屋敷の外で待ち構えていた麻生たちが、そのケースを取り戻そうとするが、ダーツは彼らを振り払って車で逃走する。麻生たちも続き、騒ぎに気付いた潮会の連中もすぐ追跡する。
一方、智子は金を奪われた父親が予想外に凹んでいるのを見て、ショックを受ける。
しかし、菊村コンツェルンの社長ともあろうものが、2億円盗まれたくらいでそんなに落ち込むかなぁ?

激しいカーチェイスの末、ダーツは操車場に逃げ込む。
忍者顔負けの身軽さで、ケースを持って列車の屋根の上を走るダーツ。
潮会に追い詰められてピンチになるが、そこへ麻生たちが助っ人に現れる。
麻生、得意のブーメランで組員達のピストルを弾き飛ばす。

麻生「こいつは俺たちの仲間だ、殺させる訳にはいかん」
ナビ「憎いねえ~、ダーツ、感動しろ」
ダーツ「余計なとこしゃしゃり出てきやがって」
だが、西沢利明が隠し持っていた銃を取り出したことで、事態は一変。
西沢「てめえら、はじからバレンタインの虐殺だ」
組員「良い子だから、背中を向けてずらっと並びな」
「バレンタインの虐殺」とは、アル・カポネによる「聖バレンタインの虐殺」のこと。

麻生「ああ、こんなところで死ぬのか」
ナビ「元はと言えばダーツが悪い」
ダーツ「そりゃないでしょ、なりゆきなんだから」
ジュン「なりゆきで短かった僕の人生」
一同「お母さん、先立つ不幸をお許し下さい!」
シリーズ中、麻生たちが最も死に近付いた瞬間であったが、そこへパトカーのサイレンの音が福音のように響き渡る。

たちまちグニャリとなる組員のピストル。
前半のダーツの巨大葉巻と言い、今回の小道具は気合が入っている。
金沢とゴリラが突っ込んできて、組員達は逮捕される。いつもなら、2億円も没収されるのが普通だが、今回は見事警察の目を逃れて2億円を持ち帰ることに成功する。

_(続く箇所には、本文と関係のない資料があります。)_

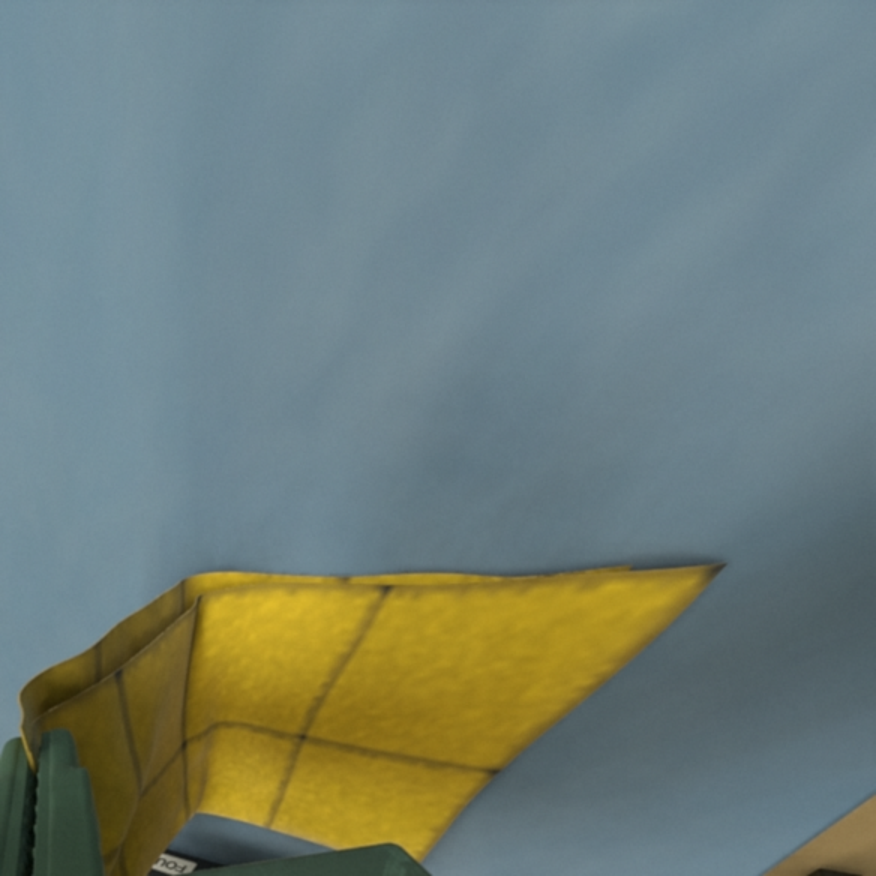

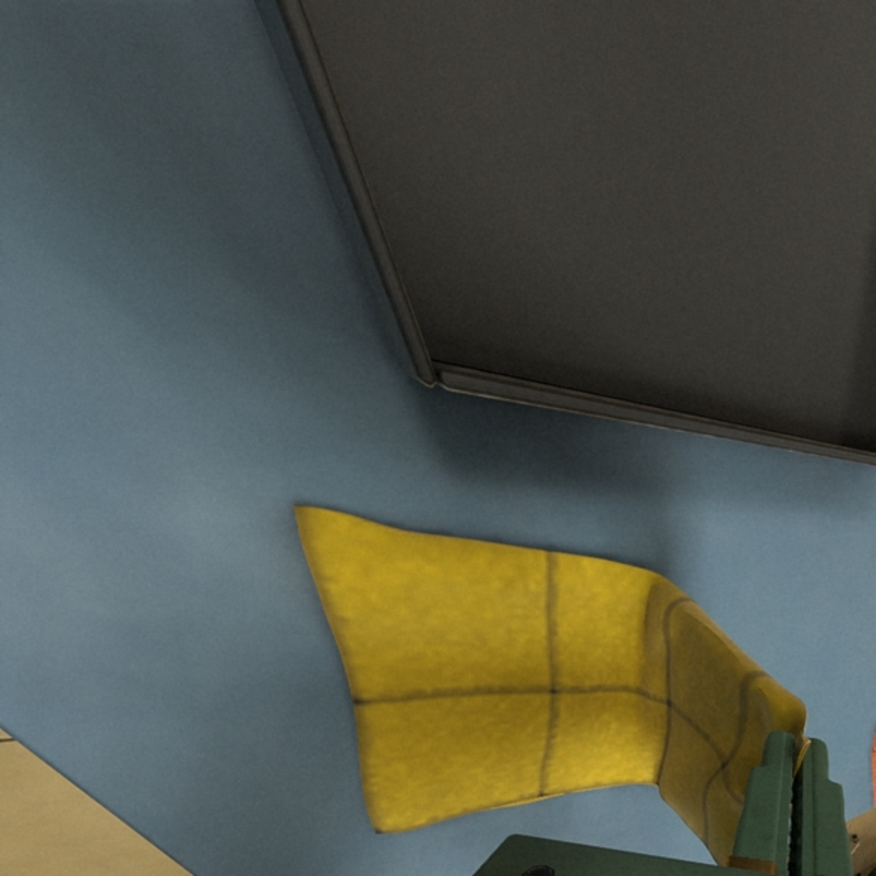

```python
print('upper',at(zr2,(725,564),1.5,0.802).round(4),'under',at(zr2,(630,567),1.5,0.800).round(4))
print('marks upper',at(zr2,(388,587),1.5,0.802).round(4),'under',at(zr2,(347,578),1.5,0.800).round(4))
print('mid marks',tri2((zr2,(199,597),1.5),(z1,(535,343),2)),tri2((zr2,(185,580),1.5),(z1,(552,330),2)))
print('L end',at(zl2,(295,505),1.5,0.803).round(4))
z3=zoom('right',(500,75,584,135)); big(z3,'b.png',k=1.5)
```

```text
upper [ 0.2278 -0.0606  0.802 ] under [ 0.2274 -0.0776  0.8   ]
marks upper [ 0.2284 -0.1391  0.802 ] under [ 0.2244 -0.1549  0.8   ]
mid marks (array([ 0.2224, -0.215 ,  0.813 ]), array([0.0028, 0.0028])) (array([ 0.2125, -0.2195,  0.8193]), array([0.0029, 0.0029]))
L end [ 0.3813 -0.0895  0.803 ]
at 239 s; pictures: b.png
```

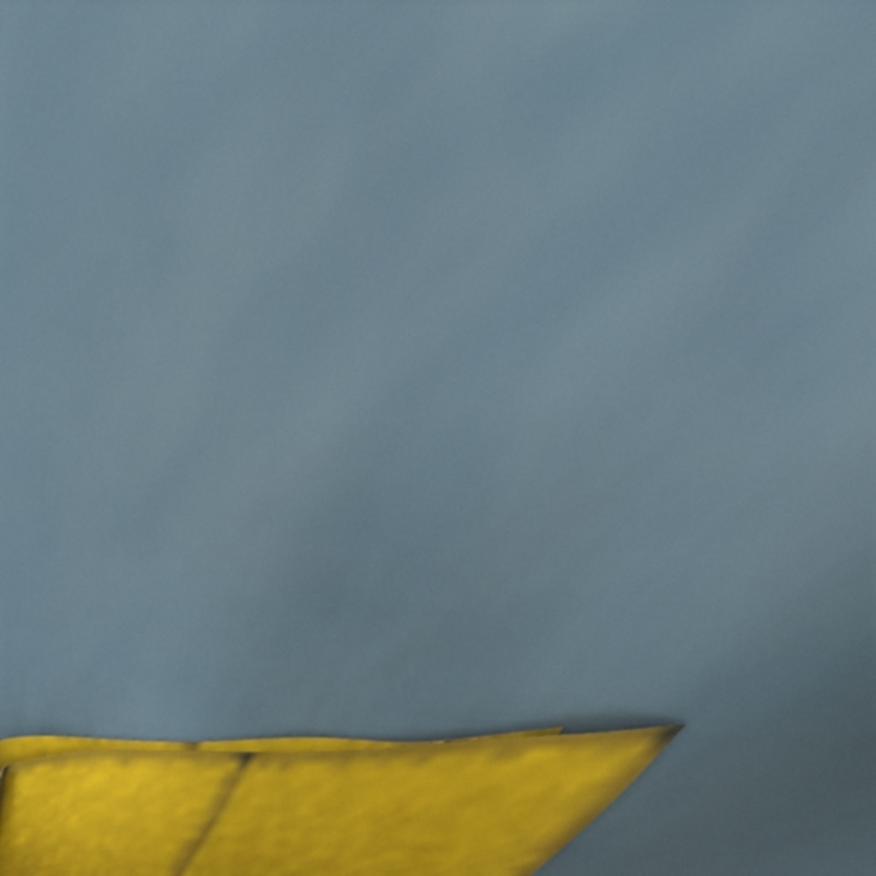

ユーコ「いくら黒い札束でも返さなきゃね、キャプテン」
麻生「いやー、ちょっと待てちょっと待て、今、良心と戦ってるんだ」
ナビ「両親と喧嘩しても兄弟とは仲良くしようぜ」
麻生「これだけあれば……」
2億円の現金を前に、気持ちが揺らぐ麻生。
だが、そこへ智子がやってきて、2億円を父親にそのまま返してやりたいと言い出す。
勝手な言い草に、さすがにナビたちも怒る。
ナビ「翔んでる不良少女は、最後まで翔びなさい!」
智子「だってあたし、もうそう言う気持ちになれないんだもの!」
智子、その場にしゃがみこんでシクシク泣き出す。
女の涙に弱い麻生たち、結局智子の言うとおり、2億円を菊村に返すことにする。
それでもまだ、ダーツと智子が結婚する望みは残されていた。ところが、改めて事務所にやってきた智子は、「パパとちゃんと暮らすことにしたのよ。自分でもよく分からないんだけど……」と、ダーツに別れの言葉を告げて去って行く。
お礼の1割2000万も貰えず、がっくりする麻生たち。

それでも、今回は70万と言う報酬があった。
ユーコ「(経費など)差引残高、みんなの手元には3万円ずつ入ったんだから」
と、スーッと谷村女史が現れて、その3万円から1万円ずつ抜いて帽子に入れていく。

谷村「情報提供のお礼として4万円、頂きまーす!」
いいなぁ、谷村女史。

「お、お姉様! 俺たちは天使だっ!」
今回は時間的余裕がなく、早口で決め台詞を放つ麻生たちであった。
と言う訳で、ストーリーは平凡だが、細かいギャグが散りばめられ、谷村女史の魅力が炸裂する、捨てがたいエピソードであった。